I drew Conseil’s attention to the considerable growth of the cerebral lobes found in these intelligent cetaceans. No mammal except man has more abundant cerebral matter. Accordingly, seals are quite capable of being educated; they make good pets, and together with certain other naturalists, I think these animals can be properly trained to perform yeoman service as hunting dogs for fishermen.

Most of these seals were sleeping on the rocks or the sand. Among those properly termed seals—which have no external ears, unlike sea lions whose ears protrude—I observed several varieties of the species stenorhynchus, three meters long, with white hair, bulldog heads, and armed with ten teeth in each jaw: four incisors in both the upper and lower, plus two big canines shaped like the fleur–de–lis. Among them slithered some sea elephants, a type of seal with a short, flexible trunk; these are the giants of the species, with a circumference of twenty feet and a length of ten meters. They didn’t move as we approached.

“Are these animals dangerous?” Conseil asked me.

“Only if they’re attacked,” I replied. “But when these giant seals defend their little ones, their fury is dreadful, and it isn’t rare for them to smash a fisherman’s longboat to bits.”

“They’re within their rights,” Conseil answered.

“I don’t say nay.”

Two miles farther on, we were stopped by a promontory that screened the bay from southerly winds. It dropped straight down to the sea, and surf foamed against it. From beyond this ridge there came fearsome bellows, such as a herd of cattle might produce.
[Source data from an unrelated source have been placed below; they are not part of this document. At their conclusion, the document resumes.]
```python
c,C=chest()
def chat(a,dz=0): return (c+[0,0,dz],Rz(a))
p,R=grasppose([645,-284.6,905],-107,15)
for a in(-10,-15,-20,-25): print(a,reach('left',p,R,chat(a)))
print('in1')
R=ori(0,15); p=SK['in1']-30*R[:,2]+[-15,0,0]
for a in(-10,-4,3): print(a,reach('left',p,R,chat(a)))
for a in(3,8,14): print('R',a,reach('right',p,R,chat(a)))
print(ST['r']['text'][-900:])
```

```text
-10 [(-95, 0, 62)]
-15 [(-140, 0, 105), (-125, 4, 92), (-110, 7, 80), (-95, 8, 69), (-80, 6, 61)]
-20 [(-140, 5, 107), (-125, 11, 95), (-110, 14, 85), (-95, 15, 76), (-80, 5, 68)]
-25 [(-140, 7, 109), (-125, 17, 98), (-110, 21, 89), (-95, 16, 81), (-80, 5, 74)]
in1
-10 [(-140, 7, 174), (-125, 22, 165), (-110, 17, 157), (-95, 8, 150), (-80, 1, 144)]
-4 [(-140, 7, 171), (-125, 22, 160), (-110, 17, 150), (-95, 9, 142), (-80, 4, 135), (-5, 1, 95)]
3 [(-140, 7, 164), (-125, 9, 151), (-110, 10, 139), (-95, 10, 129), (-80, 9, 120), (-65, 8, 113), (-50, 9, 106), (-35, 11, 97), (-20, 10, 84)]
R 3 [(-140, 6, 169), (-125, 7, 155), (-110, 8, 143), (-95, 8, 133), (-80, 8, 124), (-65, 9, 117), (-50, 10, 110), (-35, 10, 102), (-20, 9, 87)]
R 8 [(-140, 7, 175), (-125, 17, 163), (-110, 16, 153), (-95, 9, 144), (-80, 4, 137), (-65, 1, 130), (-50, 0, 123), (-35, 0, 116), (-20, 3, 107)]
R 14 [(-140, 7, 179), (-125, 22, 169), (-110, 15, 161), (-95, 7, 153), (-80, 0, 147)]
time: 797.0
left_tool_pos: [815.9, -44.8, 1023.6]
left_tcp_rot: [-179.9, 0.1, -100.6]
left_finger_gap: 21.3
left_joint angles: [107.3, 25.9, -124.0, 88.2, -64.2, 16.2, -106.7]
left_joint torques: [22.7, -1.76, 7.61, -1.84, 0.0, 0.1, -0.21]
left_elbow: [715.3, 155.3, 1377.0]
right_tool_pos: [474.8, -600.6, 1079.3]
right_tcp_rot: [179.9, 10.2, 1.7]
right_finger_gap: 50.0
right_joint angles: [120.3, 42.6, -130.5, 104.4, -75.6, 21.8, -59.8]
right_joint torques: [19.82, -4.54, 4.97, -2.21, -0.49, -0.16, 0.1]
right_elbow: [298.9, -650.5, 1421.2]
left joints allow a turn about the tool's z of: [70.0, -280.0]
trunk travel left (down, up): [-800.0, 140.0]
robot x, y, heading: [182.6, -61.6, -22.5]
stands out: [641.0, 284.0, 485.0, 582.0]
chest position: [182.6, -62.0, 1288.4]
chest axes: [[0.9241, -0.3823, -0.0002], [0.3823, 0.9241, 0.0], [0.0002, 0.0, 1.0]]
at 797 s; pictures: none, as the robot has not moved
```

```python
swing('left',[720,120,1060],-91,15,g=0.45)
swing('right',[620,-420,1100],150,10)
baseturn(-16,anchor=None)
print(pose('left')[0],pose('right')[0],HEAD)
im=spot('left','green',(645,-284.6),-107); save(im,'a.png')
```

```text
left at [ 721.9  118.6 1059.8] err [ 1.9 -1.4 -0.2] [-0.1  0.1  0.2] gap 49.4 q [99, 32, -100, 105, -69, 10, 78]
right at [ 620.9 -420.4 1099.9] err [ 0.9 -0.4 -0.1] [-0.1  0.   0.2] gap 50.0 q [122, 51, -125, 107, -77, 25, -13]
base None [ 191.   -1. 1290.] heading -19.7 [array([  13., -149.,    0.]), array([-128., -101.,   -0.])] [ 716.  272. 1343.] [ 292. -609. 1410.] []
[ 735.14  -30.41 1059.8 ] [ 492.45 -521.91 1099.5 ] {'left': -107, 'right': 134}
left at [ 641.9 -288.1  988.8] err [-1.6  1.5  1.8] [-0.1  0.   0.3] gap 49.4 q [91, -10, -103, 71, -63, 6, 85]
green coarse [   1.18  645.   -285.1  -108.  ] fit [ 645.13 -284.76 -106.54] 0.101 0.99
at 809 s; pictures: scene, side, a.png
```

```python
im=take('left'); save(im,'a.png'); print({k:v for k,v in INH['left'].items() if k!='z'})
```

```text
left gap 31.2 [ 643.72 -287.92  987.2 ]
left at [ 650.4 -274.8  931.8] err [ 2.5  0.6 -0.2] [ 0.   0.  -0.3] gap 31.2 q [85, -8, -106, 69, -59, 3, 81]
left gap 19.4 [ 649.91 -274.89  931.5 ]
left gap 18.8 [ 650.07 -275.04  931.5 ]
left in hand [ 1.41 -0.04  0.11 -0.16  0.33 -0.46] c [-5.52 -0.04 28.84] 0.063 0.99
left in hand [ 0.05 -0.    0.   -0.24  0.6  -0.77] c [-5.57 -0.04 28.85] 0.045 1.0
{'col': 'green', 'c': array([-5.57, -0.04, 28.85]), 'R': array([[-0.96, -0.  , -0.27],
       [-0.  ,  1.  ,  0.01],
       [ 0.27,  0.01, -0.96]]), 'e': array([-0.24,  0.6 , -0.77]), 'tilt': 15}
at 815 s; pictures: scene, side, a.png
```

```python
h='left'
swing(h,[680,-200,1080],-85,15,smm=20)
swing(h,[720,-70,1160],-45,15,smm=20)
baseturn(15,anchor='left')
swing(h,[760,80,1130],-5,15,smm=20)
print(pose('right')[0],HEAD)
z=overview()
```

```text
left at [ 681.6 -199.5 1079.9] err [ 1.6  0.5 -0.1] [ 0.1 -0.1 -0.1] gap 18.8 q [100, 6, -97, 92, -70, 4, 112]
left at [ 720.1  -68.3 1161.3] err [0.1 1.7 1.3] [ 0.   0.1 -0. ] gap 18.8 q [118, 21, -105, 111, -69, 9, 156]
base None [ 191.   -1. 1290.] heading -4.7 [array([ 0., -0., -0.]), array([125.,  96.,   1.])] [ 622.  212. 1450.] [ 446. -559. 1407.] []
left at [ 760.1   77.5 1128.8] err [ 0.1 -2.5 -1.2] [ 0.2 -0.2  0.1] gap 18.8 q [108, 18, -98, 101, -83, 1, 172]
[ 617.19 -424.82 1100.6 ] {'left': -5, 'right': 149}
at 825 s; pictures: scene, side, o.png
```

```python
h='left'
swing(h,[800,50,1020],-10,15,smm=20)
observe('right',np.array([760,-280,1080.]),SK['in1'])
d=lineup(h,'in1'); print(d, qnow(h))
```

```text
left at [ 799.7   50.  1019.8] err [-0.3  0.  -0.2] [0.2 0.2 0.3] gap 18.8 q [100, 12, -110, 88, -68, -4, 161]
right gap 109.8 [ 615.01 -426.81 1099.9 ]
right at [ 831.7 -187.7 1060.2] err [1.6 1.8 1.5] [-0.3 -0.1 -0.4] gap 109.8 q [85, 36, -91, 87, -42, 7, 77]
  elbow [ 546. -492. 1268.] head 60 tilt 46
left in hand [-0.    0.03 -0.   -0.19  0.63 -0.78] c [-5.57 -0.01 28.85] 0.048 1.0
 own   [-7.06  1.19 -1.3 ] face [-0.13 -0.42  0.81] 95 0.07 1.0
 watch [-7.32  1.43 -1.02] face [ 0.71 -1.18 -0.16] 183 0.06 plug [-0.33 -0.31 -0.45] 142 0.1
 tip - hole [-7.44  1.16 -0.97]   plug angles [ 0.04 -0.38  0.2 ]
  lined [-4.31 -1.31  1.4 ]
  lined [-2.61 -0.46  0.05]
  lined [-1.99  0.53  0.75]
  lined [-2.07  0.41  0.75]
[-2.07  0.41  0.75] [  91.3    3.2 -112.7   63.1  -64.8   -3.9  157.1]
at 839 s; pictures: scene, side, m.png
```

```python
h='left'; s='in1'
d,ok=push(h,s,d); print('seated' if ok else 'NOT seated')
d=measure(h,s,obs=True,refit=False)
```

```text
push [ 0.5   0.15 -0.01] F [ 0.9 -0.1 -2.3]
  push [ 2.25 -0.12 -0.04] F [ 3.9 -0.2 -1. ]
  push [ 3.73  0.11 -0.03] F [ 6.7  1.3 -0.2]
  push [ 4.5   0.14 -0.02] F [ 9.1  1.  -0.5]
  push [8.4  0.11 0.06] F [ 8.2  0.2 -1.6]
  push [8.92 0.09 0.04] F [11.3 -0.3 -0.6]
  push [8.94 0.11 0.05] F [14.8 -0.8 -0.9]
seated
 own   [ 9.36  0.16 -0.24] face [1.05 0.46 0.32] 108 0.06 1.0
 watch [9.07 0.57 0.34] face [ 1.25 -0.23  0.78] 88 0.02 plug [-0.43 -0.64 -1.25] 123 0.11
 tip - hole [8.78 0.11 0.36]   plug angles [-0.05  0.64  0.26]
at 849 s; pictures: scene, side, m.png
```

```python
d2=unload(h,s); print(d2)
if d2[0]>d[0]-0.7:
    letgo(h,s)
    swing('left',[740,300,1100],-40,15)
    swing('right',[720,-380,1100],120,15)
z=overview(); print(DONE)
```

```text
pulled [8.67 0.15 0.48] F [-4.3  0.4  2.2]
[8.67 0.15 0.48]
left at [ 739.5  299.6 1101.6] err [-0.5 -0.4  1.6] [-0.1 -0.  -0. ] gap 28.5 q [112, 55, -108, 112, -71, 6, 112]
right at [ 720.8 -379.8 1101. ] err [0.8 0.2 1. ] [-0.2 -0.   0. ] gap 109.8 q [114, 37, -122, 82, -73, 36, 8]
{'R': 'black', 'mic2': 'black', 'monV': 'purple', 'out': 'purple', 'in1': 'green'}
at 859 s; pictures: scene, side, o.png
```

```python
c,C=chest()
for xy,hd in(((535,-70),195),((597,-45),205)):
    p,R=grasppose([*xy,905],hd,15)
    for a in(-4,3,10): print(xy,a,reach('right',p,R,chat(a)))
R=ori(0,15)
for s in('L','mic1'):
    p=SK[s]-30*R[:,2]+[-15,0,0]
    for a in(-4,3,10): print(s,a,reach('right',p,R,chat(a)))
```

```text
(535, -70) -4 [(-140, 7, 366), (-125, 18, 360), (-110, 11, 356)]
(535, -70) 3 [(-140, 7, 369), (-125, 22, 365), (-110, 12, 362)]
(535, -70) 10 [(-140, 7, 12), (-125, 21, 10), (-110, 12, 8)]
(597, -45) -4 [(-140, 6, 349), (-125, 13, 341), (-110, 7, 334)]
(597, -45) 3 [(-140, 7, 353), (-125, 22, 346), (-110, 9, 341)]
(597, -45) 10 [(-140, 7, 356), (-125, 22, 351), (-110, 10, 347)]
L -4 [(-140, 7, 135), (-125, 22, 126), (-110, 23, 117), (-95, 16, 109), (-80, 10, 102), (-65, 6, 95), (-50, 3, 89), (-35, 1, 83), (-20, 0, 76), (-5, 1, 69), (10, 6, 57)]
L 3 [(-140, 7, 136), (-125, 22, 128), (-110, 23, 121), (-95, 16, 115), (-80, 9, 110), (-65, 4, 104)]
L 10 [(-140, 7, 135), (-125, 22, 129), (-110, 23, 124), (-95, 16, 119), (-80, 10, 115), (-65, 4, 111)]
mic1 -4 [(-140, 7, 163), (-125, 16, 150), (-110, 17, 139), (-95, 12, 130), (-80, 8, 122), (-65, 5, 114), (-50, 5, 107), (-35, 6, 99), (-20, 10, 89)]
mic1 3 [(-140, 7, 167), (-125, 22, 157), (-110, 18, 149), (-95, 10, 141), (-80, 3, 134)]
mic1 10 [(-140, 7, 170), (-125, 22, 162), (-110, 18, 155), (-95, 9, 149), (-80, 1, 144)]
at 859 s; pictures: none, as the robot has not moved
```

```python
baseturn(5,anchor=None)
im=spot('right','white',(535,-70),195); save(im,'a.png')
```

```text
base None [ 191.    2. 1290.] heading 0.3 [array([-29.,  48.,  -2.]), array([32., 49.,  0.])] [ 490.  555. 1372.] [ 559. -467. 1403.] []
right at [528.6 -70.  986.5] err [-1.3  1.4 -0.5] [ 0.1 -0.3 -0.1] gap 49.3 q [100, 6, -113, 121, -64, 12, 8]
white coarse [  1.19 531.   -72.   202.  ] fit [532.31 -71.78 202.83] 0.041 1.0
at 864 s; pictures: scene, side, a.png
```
“Gracious,” Conseil put in, “a choir of bulls?”

“No,” I said, “a choir of walruses.”

“Are they fighting with each other?”

“Either fighting or playing.”

“With all due respect to Master, this we must see.”

“Then see it we must, Conseil.”

And there we were, climbing these blackish rocks amid sudden landslides and over stones slippery with ice. More than once I took a tumble at the expense of my backside. Conseil, more cautious or more stable, barely faltered and would help me up, saying:

“If Master’s legs would kindly adopt a wider stance, Master will keep his balance.”